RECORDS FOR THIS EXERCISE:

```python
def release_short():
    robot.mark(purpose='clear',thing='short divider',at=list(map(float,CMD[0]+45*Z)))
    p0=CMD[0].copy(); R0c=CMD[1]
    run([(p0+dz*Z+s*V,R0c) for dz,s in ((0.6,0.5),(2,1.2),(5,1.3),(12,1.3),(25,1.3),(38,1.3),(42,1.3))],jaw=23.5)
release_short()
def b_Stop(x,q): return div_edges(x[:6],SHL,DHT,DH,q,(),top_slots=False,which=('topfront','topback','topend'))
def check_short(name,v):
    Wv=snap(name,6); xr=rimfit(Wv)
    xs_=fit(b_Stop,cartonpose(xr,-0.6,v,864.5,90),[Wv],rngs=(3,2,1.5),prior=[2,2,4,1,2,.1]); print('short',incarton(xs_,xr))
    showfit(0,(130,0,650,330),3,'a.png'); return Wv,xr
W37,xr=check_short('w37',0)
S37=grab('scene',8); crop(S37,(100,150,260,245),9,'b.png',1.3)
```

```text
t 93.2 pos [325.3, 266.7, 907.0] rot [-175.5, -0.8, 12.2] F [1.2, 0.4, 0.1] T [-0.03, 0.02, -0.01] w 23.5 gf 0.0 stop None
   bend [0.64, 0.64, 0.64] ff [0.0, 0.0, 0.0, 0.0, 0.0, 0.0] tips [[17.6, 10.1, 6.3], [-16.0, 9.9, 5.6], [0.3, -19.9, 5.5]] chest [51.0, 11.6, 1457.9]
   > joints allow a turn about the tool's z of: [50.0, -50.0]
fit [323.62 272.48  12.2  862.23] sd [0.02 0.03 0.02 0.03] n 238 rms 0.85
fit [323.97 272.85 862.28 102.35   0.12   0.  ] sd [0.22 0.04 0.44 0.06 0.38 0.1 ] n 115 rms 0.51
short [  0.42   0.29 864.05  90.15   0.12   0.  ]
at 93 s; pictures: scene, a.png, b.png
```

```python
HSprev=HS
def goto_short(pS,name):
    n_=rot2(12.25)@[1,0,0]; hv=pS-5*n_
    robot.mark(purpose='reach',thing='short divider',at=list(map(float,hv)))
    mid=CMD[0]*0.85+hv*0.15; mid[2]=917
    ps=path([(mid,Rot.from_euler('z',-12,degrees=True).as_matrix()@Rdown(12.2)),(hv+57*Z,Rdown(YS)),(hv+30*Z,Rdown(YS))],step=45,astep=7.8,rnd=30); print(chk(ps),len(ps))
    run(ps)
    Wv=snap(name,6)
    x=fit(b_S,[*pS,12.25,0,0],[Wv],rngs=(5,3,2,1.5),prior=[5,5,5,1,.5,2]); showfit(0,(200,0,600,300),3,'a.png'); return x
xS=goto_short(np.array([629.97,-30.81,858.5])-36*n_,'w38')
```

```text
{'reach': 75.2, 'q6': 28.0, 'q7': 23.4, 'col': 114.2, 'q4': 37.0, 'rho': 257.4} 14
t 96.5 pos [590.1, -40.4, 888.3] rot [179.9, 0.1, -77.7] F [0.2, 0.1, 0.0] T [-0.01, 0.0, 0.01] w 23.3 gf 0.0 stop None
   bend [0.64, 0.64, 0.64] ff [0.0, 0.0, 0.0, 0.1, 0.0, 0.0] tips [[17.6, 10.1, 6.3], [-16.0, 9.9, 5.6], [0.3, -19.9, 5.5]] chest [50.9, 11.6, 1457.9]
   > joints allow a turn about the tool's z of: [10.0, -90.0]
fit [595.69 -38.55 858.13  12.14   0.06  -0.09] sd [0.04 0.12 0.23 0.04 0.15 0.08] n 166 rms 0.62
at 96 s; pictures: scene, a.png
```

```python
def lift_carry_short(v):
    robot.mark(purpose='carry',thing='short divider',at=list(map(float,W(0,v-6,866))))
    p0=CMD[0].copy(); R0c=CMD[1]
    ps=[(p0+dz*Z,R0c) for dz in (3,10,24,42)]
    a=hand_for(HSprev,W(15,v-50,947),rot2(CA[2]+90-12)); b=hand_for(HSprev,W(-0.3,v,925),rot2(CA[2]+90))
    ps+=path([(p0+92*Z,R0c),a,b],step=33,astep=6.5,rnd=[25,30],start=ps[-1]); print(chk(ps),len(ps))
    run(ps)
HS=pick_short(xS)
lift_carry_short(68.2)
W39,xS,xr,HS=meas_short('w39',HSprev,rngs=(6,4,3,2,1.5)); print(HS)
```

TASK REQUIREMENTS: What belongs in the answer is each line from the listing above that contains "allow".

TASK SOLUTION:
   > joints allow a turn about the tool's z of: [50.0, -50.0]
   > joints allow a turn about the tool's z of: [10.0, -90.0]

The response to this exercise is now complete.